In the US, Joe Nacchio of Qwest, Bernie Ebbers of WorldCom, Kenneth Lay and Jeffrey Skilling of Enron and lifestyle purveyor Martha Stewart have been among the high-profile corporate figures convicted on insider trading or fraud charges. In India, however, progress has been slow or tardy in law enforcers going after big names while investigat­ing corporate wrongdoing­s. That, however, seems to be changing. Last week, market regulator Sebi banned those declared as wilful defaulters by banks from accessing the capital market while the Serious Fraud Investigat­ion Office (SFIO), set up more than a decade ago as a multi-disciplina­ry forensic agency to crack down on white-collar frauds, probed companies that lent money to Vijay Mallya’s defunct Kingfisher Airlines in its loan default case.

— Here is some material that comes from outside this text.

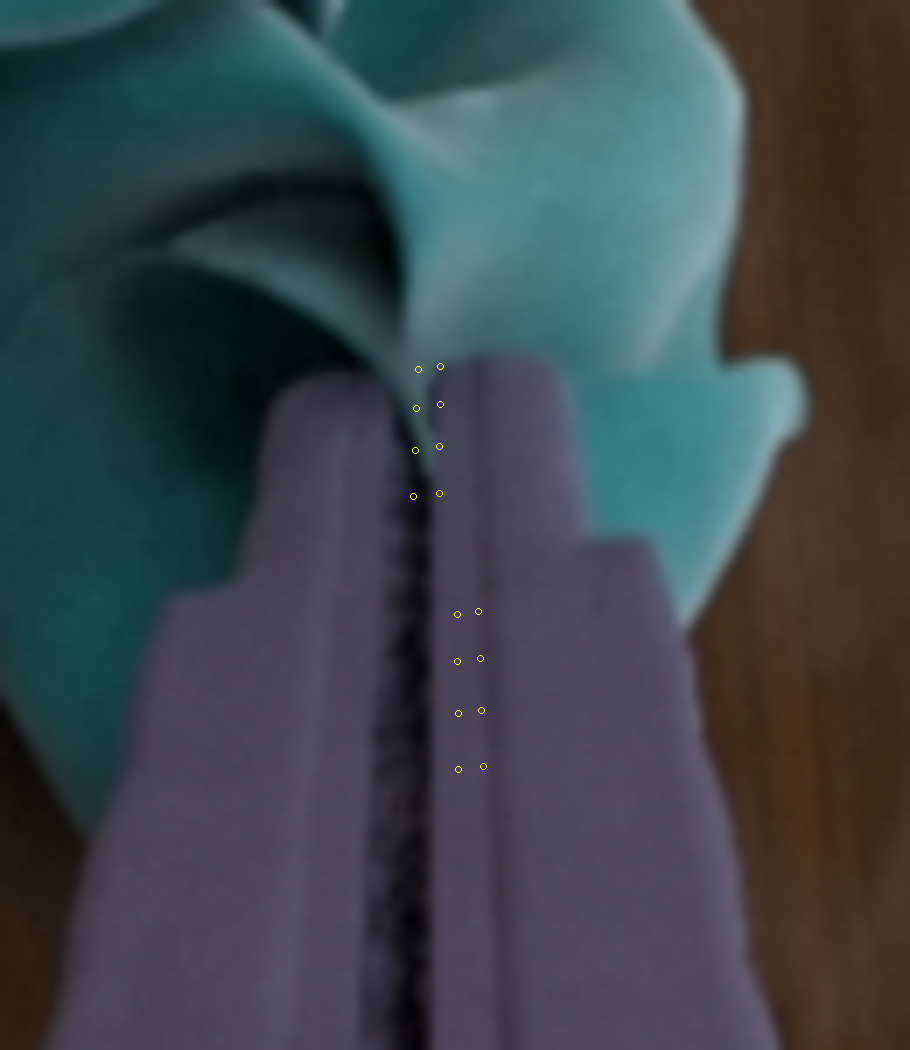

The public outcry in Mallya’s case is a pointer to the increasing democratis­ation of India’s corporate culture and the social and political pressures ministers and officials will face if they are perceived as being lenient towards the high and mighty. Officials in the CBI, SFIO, SEBI and RBI should wake up to the ever-increasing calls for public accountabi­lity. On the other side, independen­t directors and boards in public companies have to discharge responsibi­lities on the other side to ensure there are no knocks on their doors from crime-busters.